Ausbildungsbetriebe: Chancen bieten und neue Fachkräfte rekrutieren

Nach dem ersten Programmjahr sind das SEM und die Programmpartner bestrebt, die Integrationsvorlehre zu verbessern und sinnvoll weiterzuentwickeln. Hierzu wurden bei der Evaluation die ausbildenden Betriebe, die Berufsfachschulen sowie auch die Teilnehmenden selber befragt. Die Ergebnisse der ersten Befragung zeigen: Die Ausbildungsbetriebe zeigen sich mehrheitlich zufrieden; nur rund 5% jener Betriebe, die im ersten Ausbildungsjahr einen Platz angeboten haben, würden nicht mehr mitmachen. Viele jener Betriebe, die einen INVOL-Ausbildungsplatz anbieten, möchten den geflüchteten Personen eine Chance bieten, im Schweizer Arbeitsmarkt Fuss zu fassen. Viele Betriebe sehen die INVOL aber auch als Instrument zur Rekrutierung künftiger Lernender in EBA- und EFZ-Ausbildungen. Sie gewinnen damit neue Fachkräfte für die jeweilige Branche. Die Motive der Betriebe decken sich damit weitgehend mit der Strategie des Bundesrates, wonach Schweizer Unternehmen so viele Arbeitskräfte wie möglich innerhalb der Schweiz rekrutieren sollen – dazu gehören auch Ausländerinnen und Ausländer, die bereits hier leben.
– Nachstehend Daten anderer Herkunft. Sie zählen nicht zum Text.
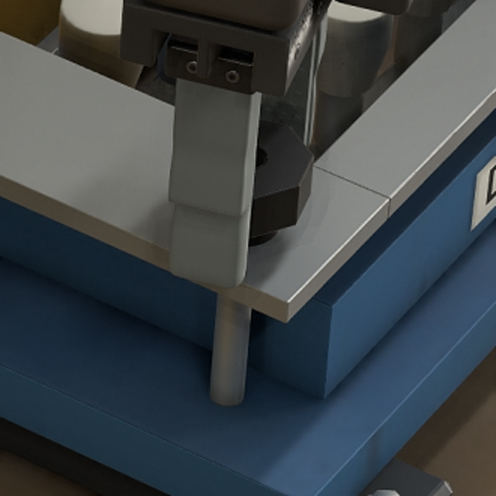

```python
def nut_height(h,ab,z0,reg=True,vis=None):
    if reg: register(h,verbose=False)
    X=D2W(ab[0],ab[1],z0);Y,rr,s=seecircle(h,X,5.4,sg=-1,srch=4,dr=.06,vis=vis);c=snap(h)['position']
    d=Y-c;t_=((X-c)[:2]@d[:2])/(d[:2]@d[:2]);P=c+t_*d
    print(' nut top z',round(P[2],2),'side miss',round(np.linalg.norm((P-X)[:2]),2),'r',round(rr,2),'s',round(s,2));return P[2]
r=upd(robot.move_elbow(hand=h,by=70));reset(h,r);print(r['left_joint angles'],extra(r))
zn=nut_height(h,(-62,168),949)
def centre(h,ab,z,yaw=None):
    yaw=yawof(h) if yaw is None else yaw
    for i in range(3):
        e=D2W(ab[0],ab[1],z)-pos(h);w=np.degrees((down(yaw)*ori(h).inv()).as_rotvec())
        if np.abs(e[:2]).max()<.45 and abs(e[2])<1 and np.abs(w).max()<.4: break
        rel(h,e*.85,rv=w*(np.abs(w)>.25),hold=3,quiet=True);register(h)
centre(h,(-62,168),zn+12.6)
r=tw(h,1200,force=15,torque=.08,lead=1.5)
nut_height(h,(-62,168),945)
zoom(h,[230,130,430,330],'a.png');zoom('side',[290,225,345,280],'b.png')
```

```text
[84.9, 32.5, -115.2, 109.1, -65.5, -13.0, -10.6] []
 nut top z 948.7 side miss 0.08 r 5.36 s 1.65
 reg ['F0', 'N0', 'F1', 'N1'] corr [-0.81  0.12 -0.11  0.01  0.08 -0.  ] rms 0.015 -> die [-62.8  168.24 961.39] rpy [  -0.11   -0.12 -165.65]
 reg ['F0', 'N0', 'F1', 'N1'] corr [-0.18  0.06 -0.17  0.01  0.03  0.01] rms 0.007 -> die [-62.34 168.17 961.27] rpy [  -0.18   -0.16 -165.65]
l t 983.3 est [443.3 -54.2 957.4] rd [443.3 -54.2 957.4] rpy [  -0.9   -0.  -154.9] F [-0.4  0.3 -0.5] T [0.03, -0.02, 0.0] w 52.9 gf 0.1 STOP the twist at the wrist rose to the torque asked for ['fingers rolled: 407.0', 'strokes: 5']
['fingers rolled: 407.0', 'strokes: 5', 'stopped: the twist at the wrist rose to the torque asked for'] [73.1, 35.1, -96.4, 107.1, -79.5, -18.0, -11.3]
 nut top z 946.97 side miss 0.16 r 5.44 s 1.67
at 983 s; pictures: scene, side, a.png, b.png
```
Verbesserungspotenzial machen die Ausbildungsfachpersonen unter anderem bei der externen Begleitung der Lernenden oder beim Erfahrungsaustausch mit anderen INVOL-Betrieben aus. Die kantonalen Daten zeigen, dass knapp zwei Drittel der INVOL-Lernenden vor Eintritt in die INVOL das Sprachniveau A2 und etwa ein Viertel das Niveau B1 erreichten. Obwohl damit die Aufnahmebedingungen gut erfüllt waren und die Lernenden im Verlauf der INVOL signifikante Fortschritte bei ihren Sprachkompetenzen erzielten, wird das grösste Verbesserungspotential im Bereich der Sprachförderung geortet. Spezifische Angebote im Rahmen der kantonalen Umsetzung der Integrationsagenda (IAS) sollen künftig helfen, die Kandidatinnen und –Kandidaten noch besser auf die INVOL und die Berufsbildung vorzubereiten.
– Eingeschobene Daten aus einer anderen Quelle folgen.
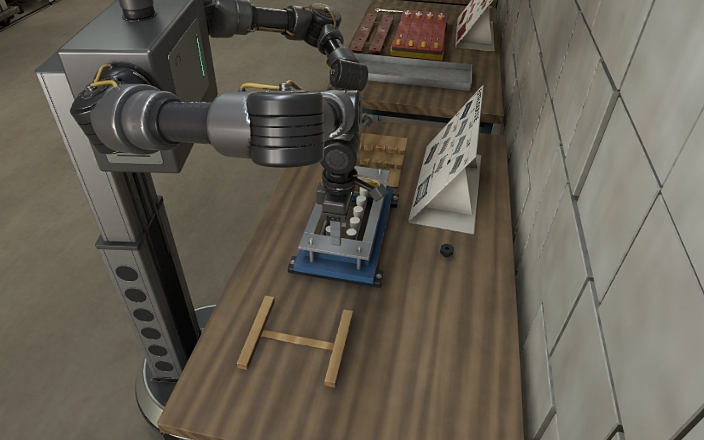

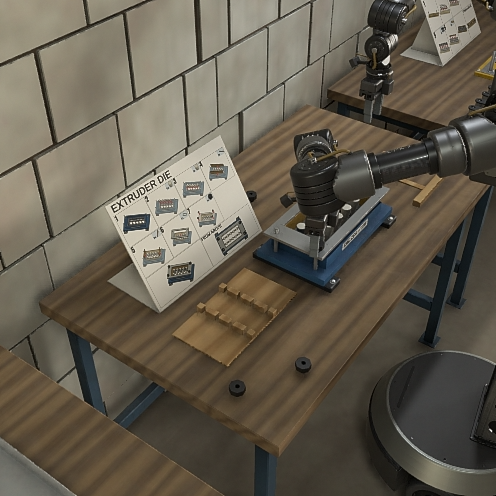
Bundesrat verlängert Pilotprogramm bis 2023/24

Wegen des vielversprechenden Starts entschied der Bundesrat bereits Mitte Mai 2019, das INVOL-Pilotprogramm um zwei Jahre bis ins Ausbildungsjahr 2023/24 zu verlängern und die Integrationsvorlehre ab 2021 auf Jugendliche und junge Erwachsene ausserhalb des Asylbereichs auszuweiten. Im Fokus stehen Personen aus EU-/EFTA- und Drittstaaten im Familiennachzug ohne Sek. II-Abschluss und mit einem potentiellen Sozialhilferisiko. Diesen Entscheid traf der Bundesrat gemeinsam mit sechs weiteren Massnahmen zur verstärkten Förderung des inländischen Arbeitskräftepotenzials.
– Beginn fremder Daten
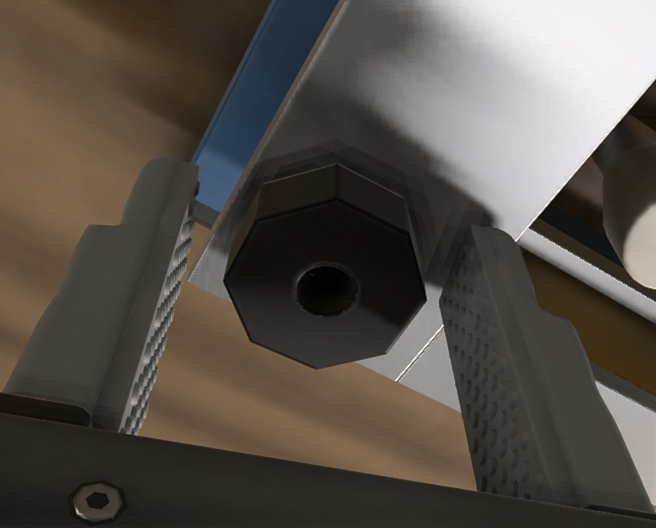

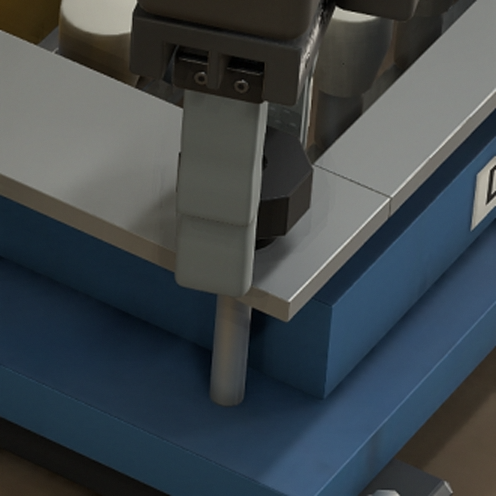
Das Pilotprogramm "Integrationsvorlehre" geht auf einen Beschluss des Bundesrates im Dezember 2015 zurück. Er hat zum Ziel, die berufliche Integration anerkannter Flüchtlinge und vorläufig aufgenommener Personen nachhaltig zu verbessern. Mit einjährigen Integrationsvorlehren (INVOL) sollten diese Menschen zur Vorbereitung auf die berufliche Grundbildung berufsspezifische Sprachkenntnisse erwerben, die Regeln des Schweizer Arbeitsmarktes kennenlernen und sich die notwendigen schulischen sowie erste berufliche Kenntnisse aneignen.